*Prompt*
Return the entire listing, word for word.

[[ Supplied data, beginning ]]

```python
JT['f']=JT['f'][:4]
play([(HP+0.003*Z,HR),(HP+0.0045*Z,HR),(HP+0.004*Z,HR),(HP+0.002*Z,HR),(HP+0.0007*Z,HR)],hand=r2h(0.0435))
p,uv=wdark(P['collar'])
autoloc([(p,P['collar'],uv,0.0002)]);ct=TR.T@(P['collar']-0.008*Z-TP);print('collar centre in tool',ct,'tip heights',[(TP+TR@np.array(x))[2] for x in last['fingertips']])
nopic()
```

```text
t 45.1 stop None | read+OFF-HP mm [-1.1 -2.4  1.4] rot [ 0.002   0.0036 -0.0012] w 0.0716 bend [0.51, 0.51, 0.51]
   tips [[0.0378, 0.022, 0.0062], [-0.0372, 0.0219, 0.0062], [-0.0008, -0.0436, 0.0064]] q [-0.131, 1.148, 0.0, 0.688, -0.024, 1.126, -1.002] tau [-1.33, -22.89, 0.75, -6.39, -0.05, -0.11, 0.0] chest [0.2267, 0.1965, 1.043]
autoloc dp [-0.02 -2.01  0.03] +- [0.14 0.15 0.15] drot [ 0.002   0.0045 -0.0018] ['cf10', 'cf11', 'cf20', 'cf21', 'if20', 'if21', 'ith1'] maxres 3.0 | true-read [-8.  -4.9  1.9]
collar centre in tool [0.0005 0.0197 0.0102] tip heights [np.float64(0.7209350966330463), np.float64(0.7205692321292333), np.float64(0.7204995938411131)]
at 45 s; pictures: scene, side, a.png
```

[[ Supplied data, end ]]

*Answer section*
```python
JT['f']=JT['f'][:4]
play([(HP+0.003*Z,HR),(HP+0.0045*Z,HR),(HP+0.004*Z,HR),(HP+0.002*Z,HR),(HP+0.0007*Z,HR)],hand=r2h(0.0435))
p,uv=wdark(P['collar'])
autoloc([(p,P['collar'],uv,0.0002)]);ct=TR.T@(P['collar']-0.008*Z-TP);print('collar centre in tool',ct,'tip heights',[(TP+TR@np.array(x))[2] for x in last['fingertips']])
nopic()
```

```text
t 45.1 stop None | read+OFF-HP mm [-1.1 -2.4  1.4] rot [ 0.002   0.0036 -0.0012] w 0.0716 bend [0.51, 0.51, 0.51]
   tips [[0.0378, 0.022, 0.0062], [-0.0372, 0.0219, 0.0062], [-0.0008, -0.0436, 0.0064]] q [-0.131, 1.148, 0.0, 0.688, -0.024, 1.126, -1.002] tau [-1.33, -22.89, 0.75, -6.39, -0.05, -0.11, 0.0] chest [0.2267, 0.1965, 1.043]
autoloc dp [-0.02 -2.01  0.03] +- [0.14 0.15 0.15] drot [ 0.002   0.0045 -0.0018] ['cf10', 'cf11', 'cf20', 'cf21', 'if20', 'if21', 'ith1'] maxres 3.0 | true-read [-8.  -4.9  1.9]
collar centre in tool [0.0005 0.0197 0.0102] tip heights [np.float64(0.7209350966330463), np.float64(0.7205692321292333), np.float64(0.7204995938411131)]
at 45 s; pictures: scene, side, a.png
```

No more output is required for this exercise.